A recent increase in the price of carbon emissions on the ETS, resulting from the substitution of dreaded coal for missing gas supplies, is now jolting central and eastern European leaders into panic about the direction in which the EU is heading. At an EU summit on Thursday, Czech leader Andrej Babiš demanded the return of 400 million emission allowances to the market to alleviate pressures, after Poland called for the ETS to be suspended altogether.

Having made a slow start in developing alternative energy sources, these countries are now realising that they could face a drawn-out economic catastrophe as a result of spiralling prices and decreasing availability of fossil fuels. Grim omens are already emerging; in the Czech Republic, the bankruptcy of major supplier Bohemia Energy earlier this autumn saw nearly a million customers switched to ruinous emergency contracts with replacement suppliers.

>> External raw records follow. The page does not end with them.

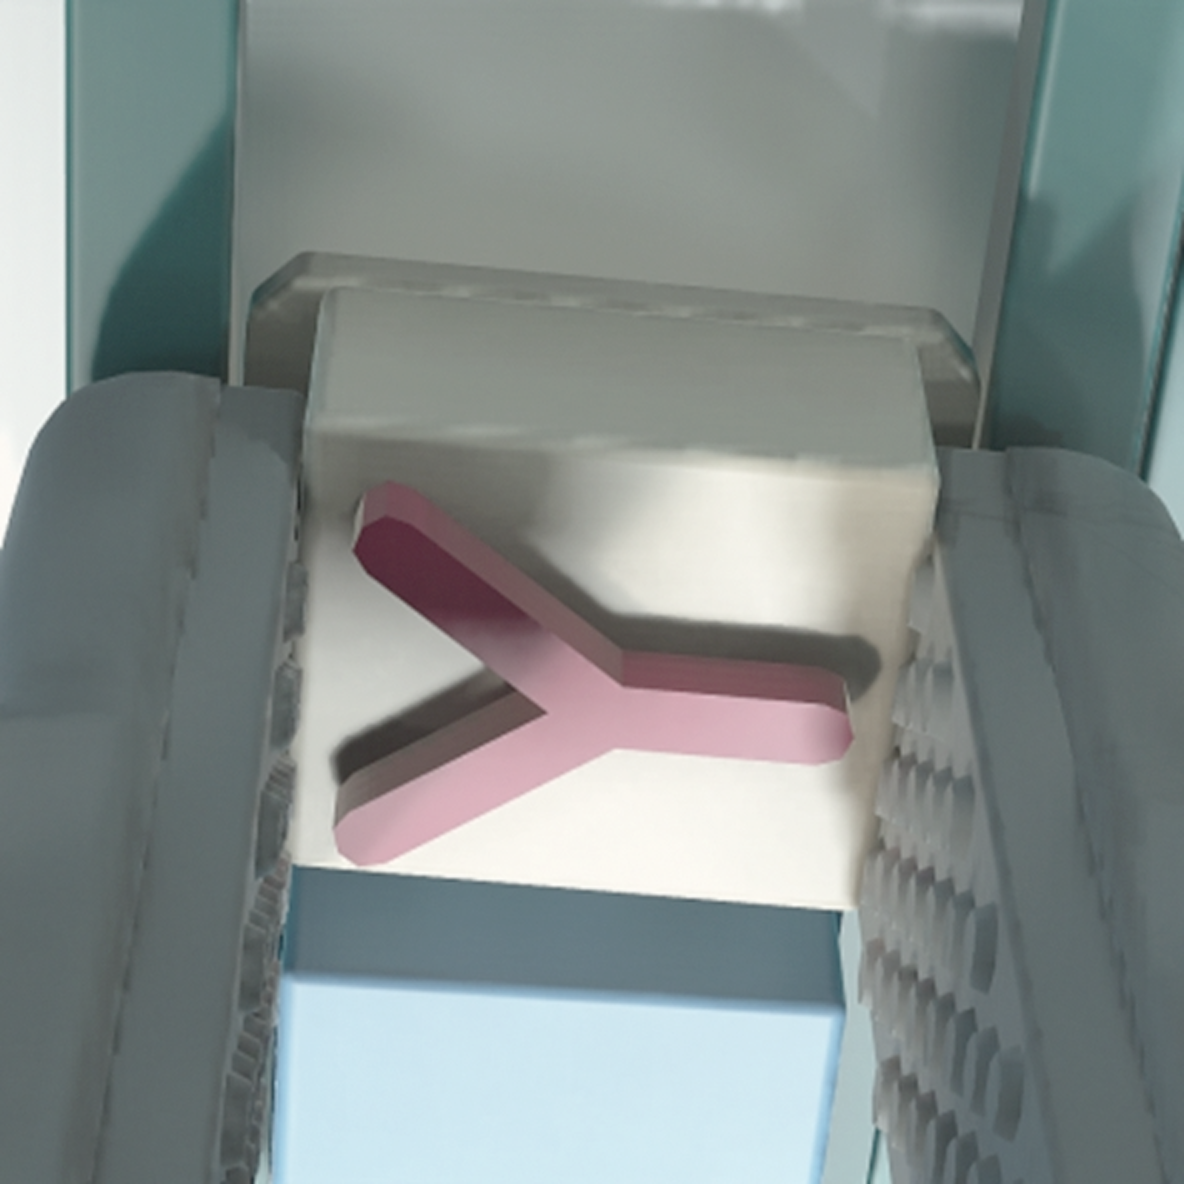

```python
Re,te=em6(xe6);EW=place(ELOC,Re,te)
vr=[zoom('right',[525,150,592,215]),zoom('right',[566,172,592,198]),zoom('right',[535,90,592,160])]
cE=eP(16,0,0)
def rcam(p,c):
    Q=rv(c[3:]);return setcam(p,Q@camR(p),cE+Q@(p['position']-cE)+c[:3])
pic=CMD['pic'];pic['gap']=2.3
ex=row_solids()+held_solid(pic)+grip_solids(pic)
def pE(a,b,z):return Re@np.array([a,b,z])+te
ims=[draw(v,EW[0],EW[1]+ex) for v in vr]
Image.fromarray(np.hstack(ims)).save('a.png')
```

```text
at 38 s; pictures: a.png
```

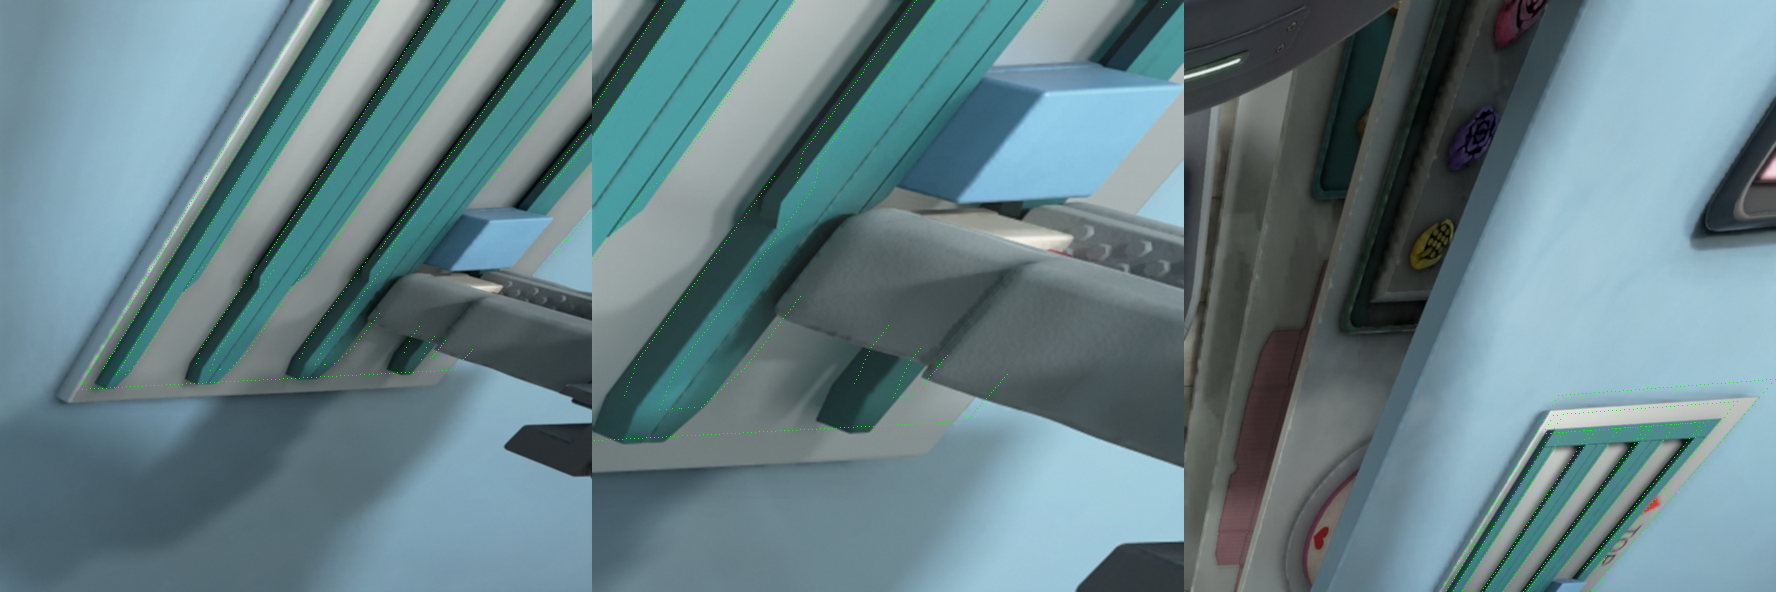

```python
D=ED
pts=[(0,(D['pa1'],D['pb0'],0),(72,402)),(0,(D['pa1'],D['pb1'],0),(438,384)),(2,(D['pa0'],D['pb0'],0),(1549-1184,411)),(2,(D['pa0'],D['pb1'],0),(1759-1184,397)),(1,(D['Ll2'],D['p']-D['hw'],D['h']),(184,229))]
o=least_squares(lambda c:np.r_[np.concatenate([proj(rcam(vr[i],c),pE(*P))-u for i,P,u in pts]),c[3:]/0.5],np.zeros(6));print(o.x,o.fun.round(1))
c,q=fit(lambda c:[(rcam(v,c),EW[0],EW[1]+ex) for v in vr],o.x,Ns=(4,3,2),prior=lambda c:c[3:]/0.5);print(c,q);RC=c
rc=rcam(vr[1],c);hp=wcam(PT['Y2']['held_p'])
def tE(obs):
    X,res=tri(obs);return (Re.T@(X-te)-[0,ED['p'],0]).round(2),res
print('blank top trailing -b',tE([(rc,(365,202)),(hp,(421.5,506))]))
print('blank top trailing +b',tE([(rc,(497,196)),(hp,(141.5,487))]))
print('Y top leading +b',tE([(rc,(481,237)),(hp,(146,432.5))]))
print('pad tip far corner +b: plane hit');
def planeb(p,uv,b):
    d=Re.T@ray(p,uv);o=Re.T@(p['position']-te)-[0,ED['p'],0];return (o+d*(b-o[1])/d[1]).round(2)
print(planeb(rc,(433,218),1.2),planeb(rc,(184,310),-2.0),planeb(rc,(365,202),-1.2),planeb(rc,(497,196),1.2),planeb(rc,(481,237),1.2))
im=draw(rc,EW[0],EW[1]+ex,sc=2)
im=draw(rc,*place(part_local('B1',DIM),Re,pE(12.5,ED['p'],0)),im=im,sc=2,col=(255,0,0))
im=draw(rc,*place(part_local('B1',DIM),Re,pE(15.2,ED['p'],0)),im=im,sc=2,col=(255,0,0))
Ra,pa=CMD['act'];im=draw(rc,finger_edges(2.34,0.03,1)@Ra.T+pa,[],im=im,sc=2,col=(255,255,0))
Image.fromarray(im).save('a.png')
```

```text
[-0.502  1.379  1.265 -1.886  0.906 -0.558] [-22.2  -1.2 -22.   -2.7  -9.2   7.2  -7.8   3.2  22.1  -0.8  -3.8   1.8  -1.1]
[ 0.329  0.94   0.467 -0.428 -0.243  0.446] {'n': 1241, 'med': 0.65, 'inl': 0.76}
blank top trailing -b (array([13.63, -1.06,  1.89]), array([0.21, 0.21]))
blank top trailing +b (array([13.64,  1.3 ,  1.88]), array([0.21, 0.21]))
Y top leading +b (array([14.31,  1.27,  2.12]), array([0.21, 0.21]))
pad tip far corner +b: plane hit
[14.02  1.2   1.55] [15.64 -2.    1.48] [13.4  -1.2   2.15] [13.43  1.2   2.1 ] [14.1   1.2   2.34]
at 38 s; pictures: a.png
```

Cases like this raise concerns that the biggest losers of the EU’s emissions reduction drive will ultimately be the citizens of poorer countries which, as a result of historical disadvantage, have always been behind the curve in adopting renewables. Western Europe may be bullish about phasing out fossil fuels – but central and eastern European nations are unlikely to accept entrenched economic inequality as the necessary collateral damage of an energy revolution.